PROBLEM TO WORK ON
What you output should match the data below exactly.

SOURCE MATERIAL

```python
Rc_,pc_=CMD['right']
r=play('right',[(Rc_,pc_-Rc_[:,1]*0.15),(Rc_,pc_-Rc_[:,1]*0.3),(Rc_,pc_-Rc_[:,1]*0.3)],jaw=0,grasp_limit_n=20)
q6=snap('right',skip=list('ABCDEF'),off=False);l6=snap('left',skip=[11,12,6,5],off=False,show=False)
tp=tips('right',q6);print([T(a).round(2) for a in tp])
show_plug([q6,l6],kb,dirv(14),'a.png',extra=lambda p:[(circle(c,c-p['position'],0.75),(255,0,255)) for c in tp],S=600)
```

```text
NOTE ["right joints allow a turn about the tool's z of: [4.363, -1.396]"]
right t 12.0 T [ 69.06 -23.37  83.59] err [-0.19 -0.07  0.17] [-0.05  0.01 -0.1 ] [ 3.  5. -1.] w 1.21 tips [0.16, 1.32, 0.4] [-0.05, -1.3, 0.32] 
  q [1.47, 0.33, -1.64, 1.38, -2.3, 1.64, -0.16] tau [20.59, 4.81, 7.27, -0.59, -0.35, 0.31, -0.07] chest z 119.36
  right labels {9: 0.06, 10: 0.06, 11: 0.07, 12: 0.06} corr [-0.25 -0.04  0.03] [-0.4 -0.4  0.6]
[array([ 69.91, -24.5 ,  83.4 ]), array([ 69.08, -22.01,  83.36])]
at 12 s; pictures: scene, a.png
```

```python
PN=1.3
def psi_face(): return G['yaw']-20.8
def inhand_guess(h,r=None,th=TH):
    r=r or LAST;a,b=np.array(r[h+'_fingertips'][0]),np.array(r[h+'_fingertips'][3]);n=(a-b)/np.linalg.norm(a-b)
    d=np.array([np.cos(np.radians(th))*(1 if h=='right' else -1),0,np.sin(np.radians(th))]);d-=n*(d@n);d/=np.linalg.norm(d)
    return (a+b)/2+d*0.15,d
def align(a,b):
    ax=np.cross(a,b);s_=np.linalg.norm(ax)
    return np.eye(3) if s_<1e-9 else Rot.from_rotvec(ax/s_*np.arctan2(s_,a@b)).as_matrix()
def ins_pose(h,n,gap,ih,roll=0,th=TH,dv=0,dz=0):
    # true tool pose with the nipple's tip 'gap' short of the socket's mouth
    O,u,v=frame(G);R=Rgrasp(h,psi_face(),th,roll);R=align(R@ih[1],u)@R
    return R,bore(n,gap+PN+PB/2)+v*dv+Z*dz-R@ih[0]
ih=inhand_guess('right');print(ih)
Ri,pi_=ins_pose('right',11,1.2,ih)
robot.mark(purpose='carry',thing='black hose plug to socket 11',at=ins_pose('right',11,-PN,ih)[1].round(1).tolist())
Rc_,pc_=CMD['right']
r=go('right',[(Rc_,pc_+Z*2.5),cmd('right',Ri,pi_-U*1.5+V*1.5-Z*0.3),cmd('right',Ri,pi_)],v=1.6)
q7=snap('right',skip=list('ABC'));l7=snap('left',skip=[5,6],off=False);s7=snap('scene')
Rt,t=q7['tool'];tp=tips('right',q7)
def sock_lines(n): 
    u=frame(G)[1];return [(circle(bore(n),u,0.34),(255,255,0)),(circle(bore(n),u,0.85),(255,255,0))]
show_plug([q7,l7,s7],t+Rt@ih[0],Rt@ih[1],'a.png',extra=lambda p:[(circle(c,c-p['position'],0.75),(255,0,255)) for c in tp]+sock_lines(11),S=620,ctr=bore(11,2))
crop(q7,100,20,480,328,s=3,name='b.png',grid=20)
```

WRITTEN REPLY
```python
Rc_,pc_=CMD['right']
r=play('right',[(Rc_,pc_-Rc_[:,1]*0.15),(Rc_,pc_-Rc_[:,1]*0.3),(Rc_,pc_-Rc_[:,1]*0.3)],jaw=0,grasp_limit_n=20)
q6=snap('right',skip=list('ABCDEF'),off=False);l6=snap('left',skip=[11,12,6,5],off=False,show=False)
tp=tips('right',q6);print([T(a).round(2) for a in tp])
show_plug([q6,l6],kb,dirv(14),'a.png',extra=lambda p:[(circle(c,c-p['position'],0.75),(255,0,255)) for c in tp],S=600)
```

```text
NOTE ["right joints allow a turn about the tool's z of: [4.363, -1.396]"]
right t 12.0 T [ 69.06 -23.37  83.59] err [-0.19 -0.07  0.17] [-0.05  0.01 -0.1 ] [ 3.  5. -1.] w 1.21 tips [0.16, 1.32, 0.4] [-0.05, -1.3, 0.32] 
  q [1.47, 0.33, -1.64, 1.38, -2.3, 1.64, -0.16] tau [20.59, 4.81, 7.27, -0.59, -0.35, 0.31, -0.07] chest z 119.36
  right labels {9: 0.06, 10: 0.06, 11: 0.07, 12: 0.06} corr [-0.25 -0.04  0.03] [-0.4 -0.4  0.6]
[array([ 69.91, -24.5 ,  83.4 ]), array([ 69.08, -22.01,  83.36])]
at 12 s; pictures: scene, a.png
```

```python
PN=1.3
def psi_face(): return G['yaw']-20.8
def inhand_guess(h,r=None,th=TH):
    r=r or LAST;a,b=np.array(r[h+'_fingertips'][0]),np.array(r[h+'_fingertips'][3]);n=(a-b)/np.linalg.norm(a-b)
    d=np.array([np.cos(np.radians(th))*(1 if h=='right' else -1),0,np.sin(np.radians(th))]);d-=n*(d@n);d/=np.linalg.norm(d)
    return (a+b)/2+d*0.15,d
def align(a,b):
    ax=np.cross(a,b);s_=np.linalg.norm(ax)
    return np.eye(3) if s_<1e-9 else Rot.from_rotvec(ax/s_*np.arctan2(s_,a@b)).as_matrix()
def ins_pose(h,n,gap,ih,roll=0,th=TH,dv=0,dz=0):
    # true tool pose with the nipple's tip 'gap' short of the socket's mouth
    O,u,v=frame(G);R=Rgrasp(h,psi_face(),th,roll);R=align(R@ih[1],u)@R
    return R,bore(n,gap+PN+PB/2)+v*dv+Z*dz-R@ih[0]
ih=inhand_guess('right');print(ih)
Ri,pi_=ins_pose('right',11,1.2,ih)
robot.mark(purpose='carry',thing='black hose plug to socket 11',at=ins_pose('right',11,-PN,ih)[1].round(1).tolist())
Rc_,pc_=CMD['right']
r=go('right',[(Rc_,pc_+Z*2.5),cmd('right',Ri,pi_-U*1.5+V*1.5-Z*0.3),cmd('right',Ri,pi_)],v=1.6)
q7=snap('right',skip=list('ABC'));l7=snap('left',skip=[5,6],off=False);s7=snap('scene')
Rt,t=q7['tool'];tp=tips('right',q7)
def sock_lines(n): 
    u=frame(G)[1];return [(circle(bore(n),u,0.34),(255,255,0)),(circle(bore(n),u,0.85),(255,255,0))]
show_plug([q7,l7,s7],t+Rt@ih[0],Rt@ih[1],'a.png',extra=lambda p:[(circle(c,c-p['position'],0.75),(255,0,255)) for c in tp]+sock_lines(11),S=620,ctr=bore(11,2))
crop(q7,100,20,480,328,s=3,name='b.png',grid=20)
```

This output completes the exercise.